Kittens and the preparation of motherhood

Little Milo

We are on the home stretch and it feels amazing.  Jay is staying with us and it is so good to have her home.  She is miserable, of course.  Being nearly 35 weeks pregnant, unable to sleep and not in your own bed will do that to a person.  But I am loving having her here.  Mothers need their daughters as much as daughters need their mothers.  I miss having another woman in the house.  It is fun having girly things to talk about and we do find lots to talk about.

Jay has bought herself a new kitten.  Of course, we parents advised against it.  She is about to have a baby after all.  But Jay was adamant.  Em’s sister got a new kitten a few weeks ago and since then Jay has been obsessed with getting one.  Personally, I think it is the mothering instinct that is coming to the fore.  She is getting to the stage where she just needs something to nurture.  Being 19, she couldn’t wait for the few weeks until Baby C makes his appearance, so she wangled a kitten.

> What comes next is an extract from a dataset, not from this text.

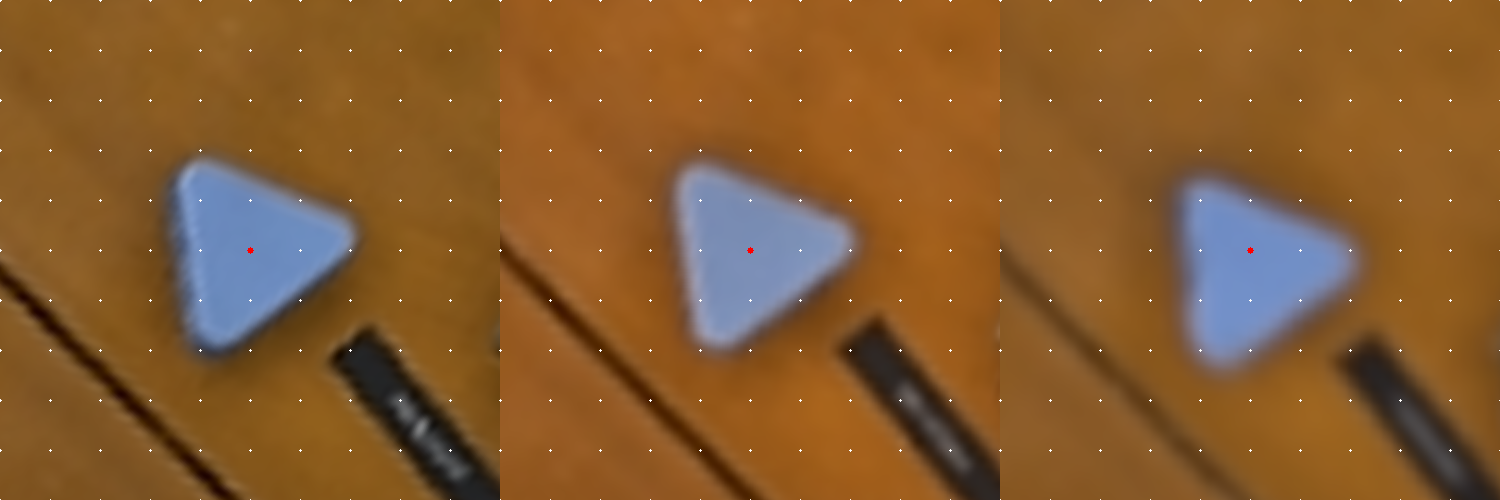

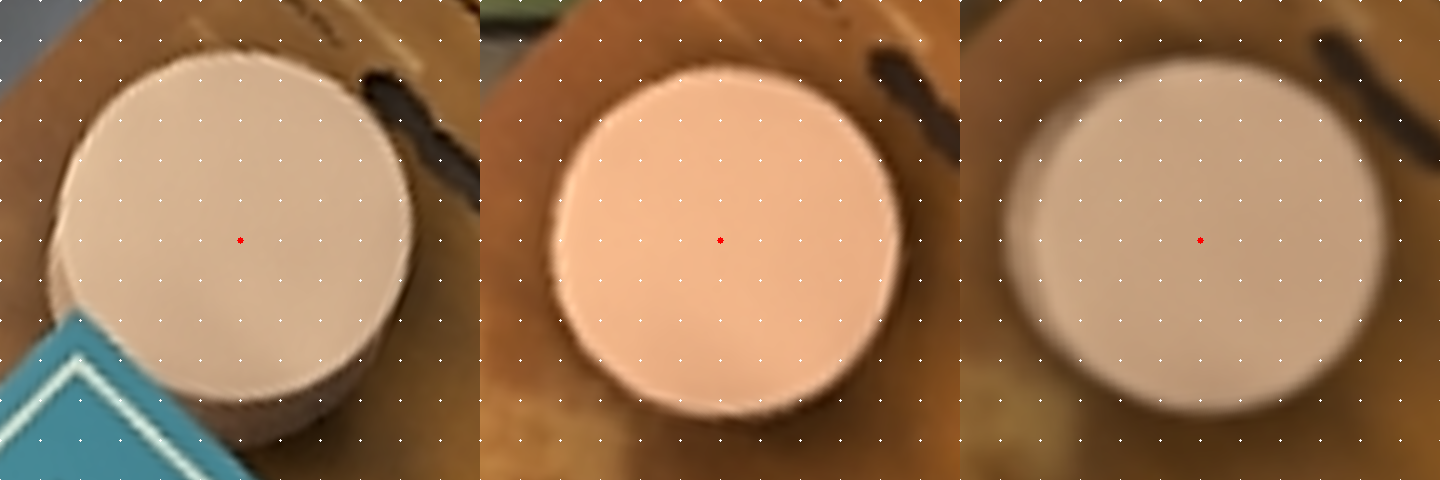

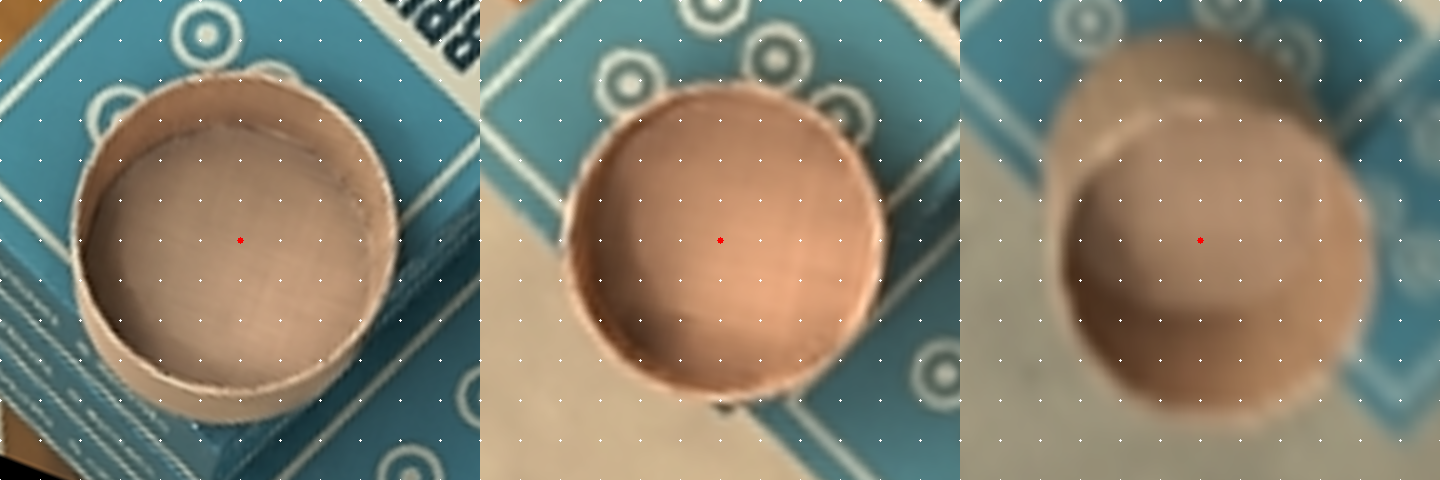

It is a cute kitten.  They call it tortoise shell, I think, but to me it looks like it has the genes of every coloured cat going – black, ginger, white, grey – it’s all in there.  Jay has named her Milo.  Of course, because Jay is living with us, so is Milo.  Dee hates cats.  This does pose a problem.  My two dogs also do not like cats.  Another problem.  So Milo is currently living in our bathroom, with frequent periods of reprieve when Jay feels the need for a cuddle.

Dee has taken a couple of days off work as we need some “us” time.  When Dee booked the leave, we had not realised that Jay (and Milo) would be staying with us.  There is no “us” time happening.  “Remind me why I took leave right now.” he says.

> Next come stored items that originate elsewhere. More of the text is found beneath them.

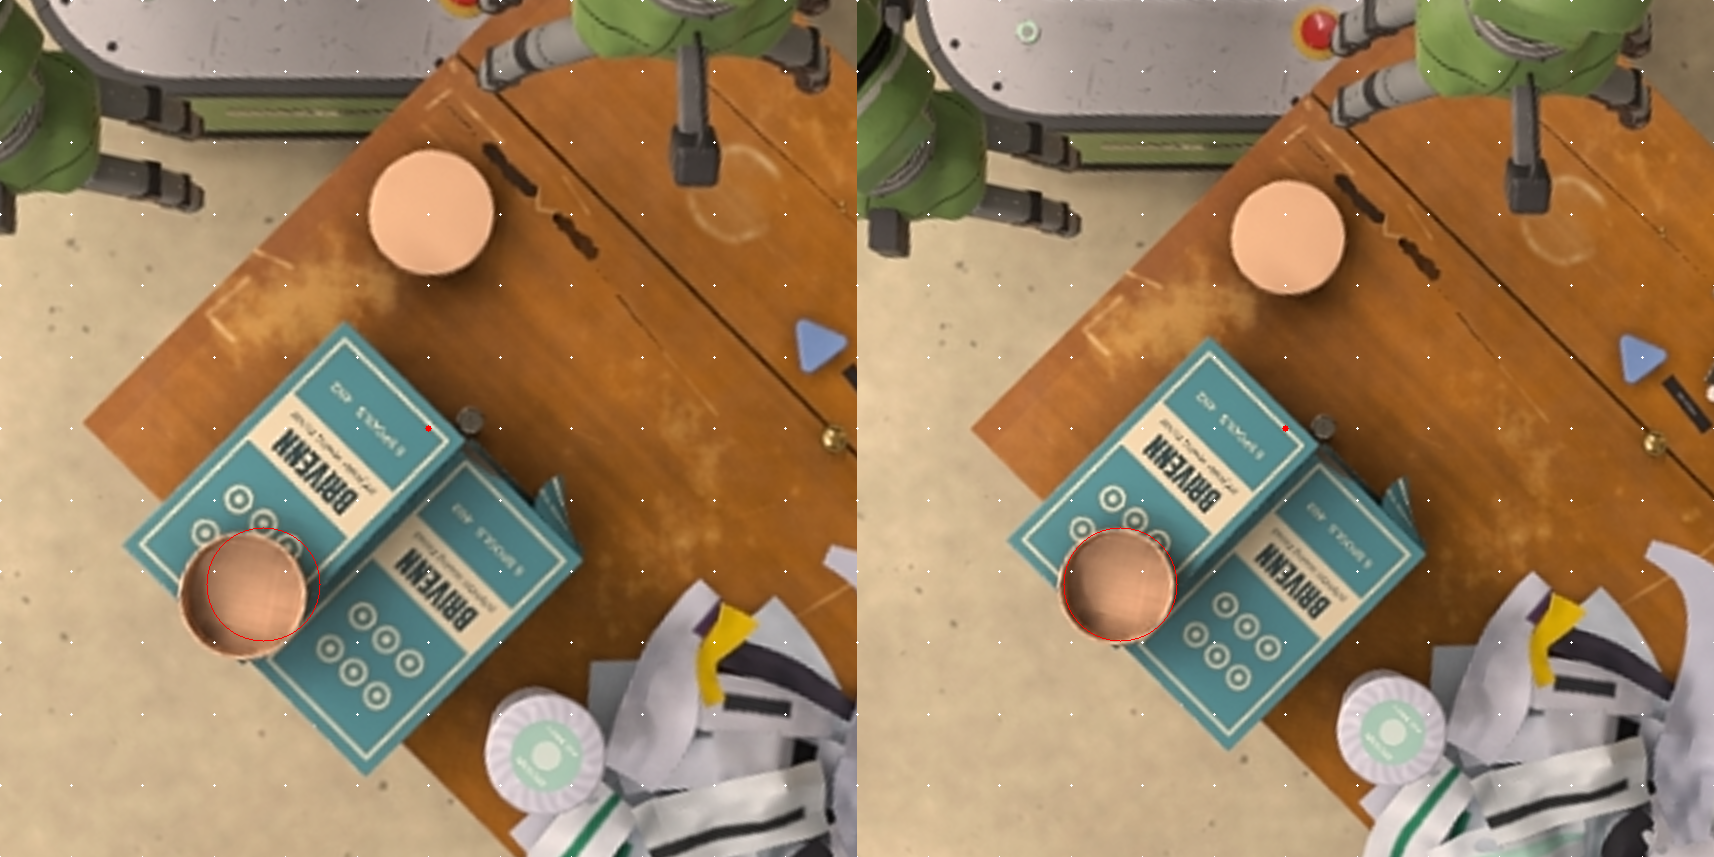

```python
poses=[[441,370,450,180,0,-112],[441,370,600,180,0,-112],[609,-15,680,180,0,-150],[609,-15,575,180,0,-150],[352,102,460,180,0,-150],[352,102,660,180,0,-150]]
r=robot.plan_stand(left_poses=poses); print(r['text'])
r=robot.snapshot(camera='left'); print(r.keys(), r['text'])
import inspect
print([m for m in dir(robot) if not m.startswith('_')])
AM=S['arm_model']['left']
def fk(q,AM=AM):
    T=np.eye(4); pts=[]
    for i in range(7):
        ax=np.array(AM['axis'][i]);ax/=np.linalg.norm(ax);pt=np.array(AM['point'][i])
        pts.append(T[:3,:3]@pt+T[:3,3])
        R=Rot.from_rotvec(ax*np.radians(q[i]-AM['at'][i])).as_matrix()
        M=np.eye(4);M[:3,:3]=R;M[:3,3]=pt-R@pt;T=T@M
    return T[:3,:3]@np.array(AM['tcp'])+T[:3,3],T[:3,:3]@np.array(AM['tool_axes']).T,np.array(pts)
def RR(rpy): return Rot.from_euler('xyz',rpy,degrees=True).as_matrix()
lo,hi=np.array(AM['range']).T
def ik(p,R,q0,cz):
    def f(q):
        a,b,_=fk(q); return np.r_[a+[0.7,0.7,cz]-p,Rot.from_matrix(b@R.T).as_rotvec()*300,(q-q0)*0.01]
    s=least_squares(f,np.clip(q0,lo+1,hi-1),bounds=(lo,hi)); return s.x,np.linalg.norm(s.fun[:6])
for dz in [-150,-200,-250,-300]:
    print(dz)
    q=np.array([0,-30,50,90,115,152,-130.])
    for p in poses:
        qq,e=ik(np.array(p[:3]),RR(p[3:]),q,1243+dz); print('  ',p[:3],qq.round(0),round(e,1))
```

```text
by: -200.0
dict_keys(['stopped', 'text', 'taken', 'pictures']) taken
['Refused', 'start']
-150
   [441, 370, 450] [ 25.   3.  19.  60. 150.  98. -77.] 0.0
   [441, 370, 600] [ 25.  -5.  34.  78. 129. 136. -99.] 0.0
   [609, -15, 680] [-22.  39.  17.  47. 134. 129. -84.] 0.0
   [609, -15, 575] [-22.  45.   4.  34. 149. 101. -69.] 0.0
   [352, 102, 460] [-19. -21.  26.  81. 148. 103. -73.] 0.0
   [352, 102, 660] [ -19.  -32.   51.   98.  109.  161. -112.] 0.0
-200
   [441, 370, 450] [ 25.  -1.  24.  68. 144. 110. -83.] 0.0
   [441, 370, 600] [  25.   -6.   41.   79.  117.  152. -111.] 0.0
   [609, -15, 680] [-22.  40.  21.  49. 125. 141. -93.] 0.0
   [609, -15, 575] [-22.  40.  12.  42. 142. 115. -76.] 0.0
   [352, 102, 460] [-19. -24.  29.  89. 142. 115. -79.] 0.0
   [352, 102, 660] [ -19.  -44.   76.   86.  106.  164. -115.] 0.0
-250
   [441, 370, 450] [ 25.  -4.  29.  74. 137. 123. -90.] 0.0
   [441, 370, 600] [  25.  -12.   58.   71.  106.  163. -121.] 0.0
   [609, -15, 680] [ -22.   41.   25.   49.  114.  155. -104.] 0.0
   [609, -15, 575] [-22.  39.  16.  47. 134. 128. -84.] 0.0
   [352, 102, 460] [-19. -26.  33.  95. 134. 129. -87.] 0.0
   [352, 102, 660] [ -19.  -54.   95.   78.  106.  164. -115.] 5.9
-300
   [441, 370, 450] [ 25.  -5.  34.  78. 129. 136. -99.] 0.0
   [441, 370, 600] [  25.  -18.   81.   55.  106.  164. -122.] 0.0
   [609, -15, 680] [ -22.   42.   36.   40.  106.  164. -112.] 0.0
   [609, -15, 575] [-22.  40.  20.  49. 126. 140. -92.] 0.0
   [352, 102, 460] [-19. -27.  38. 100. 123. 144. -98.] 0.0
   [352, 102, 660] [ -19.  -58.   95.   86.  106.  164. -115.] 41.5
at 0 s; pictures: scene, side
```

“Well, when you booked it, Jay was stable and we were going to have a few days together before the baby came.  That was then, this is now.  Now it is the three of us.”

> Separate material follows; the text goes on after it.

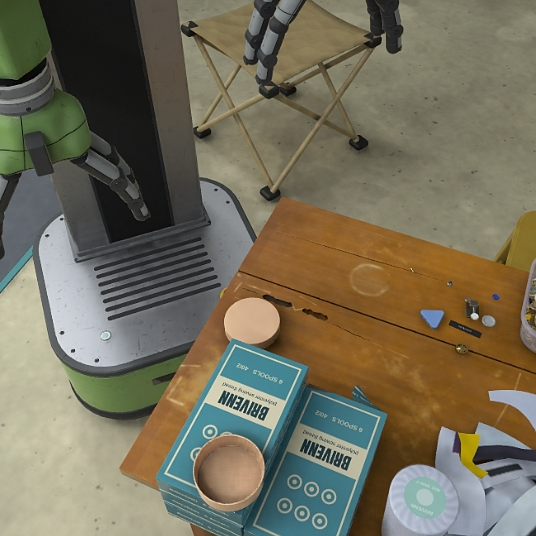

Dee is not really impressed.  We need some intimacy and having Jay at home isn’t helping that cause.  We love having her, of course, but us parents desperately need some “us” time.

Jay walks into the lounge.  “Hi love, how did you sleep?”

“Not well.  Milo had me awake at 7am!”

I laugh.  Could this be a good precursor to what to expect when the baby comes.  Jay does not see the humour.  Oh, the 19 year old mind!  I am being condescending, but I don’t care.  I remember what it was like to be 19 and how I thought the everything was about me.  Jay is no different, even if she is having a baby.  She will adapt, of course, but for now, she doesn’t really have to.

“Tee has invited us to her house for a couple of days.  Will you look after Milo?”

“No, I’m afraid I won’t.” I say.  This is the tough part of motherhood.  In reality I have no issue with looking after Milo, but Dee has taken time off to be with me.  It wouldn’t be fair to be tied to a kitten for the remainder of his time off, and Jay needs to learn that if she chooses to take on a living  being, she has to make tough decisions sometimes to look after it.  I feel horrible for saying no.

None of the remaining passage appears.